As a mommy, and a wife, I always come last. My needs are ALWAYS met last. And for a while, I was okay with that. But I have found out that when I don't take care of myself, I can't take care of anyone else. I don't think my husband has realized this yet, though. I try not to ask for much. I try not to ask him for help, or for anything, really. I wish he was more assertive, and wanted to put my needs ahead of other things, sometimes.... But I'm taking better care of myself, for me. I do things to make Me feel good. Dressing nice, or sometimes NOT dressing nice. I feel good listening to myself, not trying to please anyone else. My self esteem has gone up so high because i'm not worried about what anyone thinks of me. I am more centered, more grounded. And I do things I want to do. This makes me feel more healthy. Mentally healthy. And that's helped me be a better mom, and wife.
4.) I'm the only one in control of myself, and my happiness.

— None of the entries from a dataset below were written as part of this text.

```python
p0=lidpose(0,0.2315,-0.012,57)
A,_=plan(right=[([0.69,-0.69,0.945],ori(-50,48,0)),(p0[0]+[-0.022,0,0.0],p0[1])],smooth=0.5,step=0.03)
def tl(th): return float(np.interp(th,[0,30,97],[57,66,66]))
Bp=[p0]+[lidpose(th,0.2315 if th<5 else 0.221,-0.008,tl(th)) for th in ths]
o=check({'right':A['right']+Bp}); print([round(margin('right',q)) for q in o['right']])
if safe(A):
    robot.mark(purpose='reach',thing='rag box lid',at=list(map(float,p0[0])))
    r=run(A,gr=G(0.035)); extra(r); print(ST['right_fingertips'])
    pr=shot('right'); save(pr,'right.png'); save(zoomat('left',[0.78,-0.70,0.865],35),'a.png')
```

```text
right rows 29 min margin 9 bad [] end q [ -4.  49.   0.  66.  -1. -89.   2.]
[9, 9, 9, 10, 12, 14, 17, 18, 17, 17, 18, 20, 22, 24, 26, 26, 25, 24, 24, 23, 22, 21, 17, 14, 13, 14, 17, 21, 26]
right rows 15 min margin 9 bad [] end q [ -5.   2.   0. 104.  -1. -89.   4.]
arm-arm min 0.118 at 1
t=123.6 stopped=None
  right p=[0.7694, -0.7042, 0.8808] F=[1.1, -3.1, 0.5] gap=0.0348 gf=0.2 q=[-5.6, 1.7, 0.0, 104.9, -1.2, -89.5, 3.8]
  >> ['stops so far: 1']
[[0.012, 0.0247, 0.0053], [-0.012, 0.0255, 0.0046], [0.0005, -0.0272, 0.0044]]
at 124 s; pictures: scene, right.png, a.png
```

This has been the biggest one for me. I am so used to giving somebody else the power to build me up, or break me down. That's not realistic, anymore. I am the only one that has the power to make me happy. My mind and thoughts are mine. And nobody has the power to control that anymore. Nobody. i've finally found that comfort in myself that i spent almost six years looking for. And that's the best thing I've learned.
And my plan? To keep this up. I can't slip. Because I feel like I've taken the steps to personal growth. And that's so rewarding. I spent the last few months losing weight, trying to be a good wife, trying to raise up my kids. There's so many things I have accomplished this far in my life. And i'm happy with where I'm at. And I'm even happier now that I actually took the time to sit, and think. Nobody else may realize these little changes I've made, but the way that i feel is amazing. I feel like a whole new person. A whole better person. And that makes me feel so much lighter. So much happier. <3 my goal is to just keep this up, and to continue to learn from myself.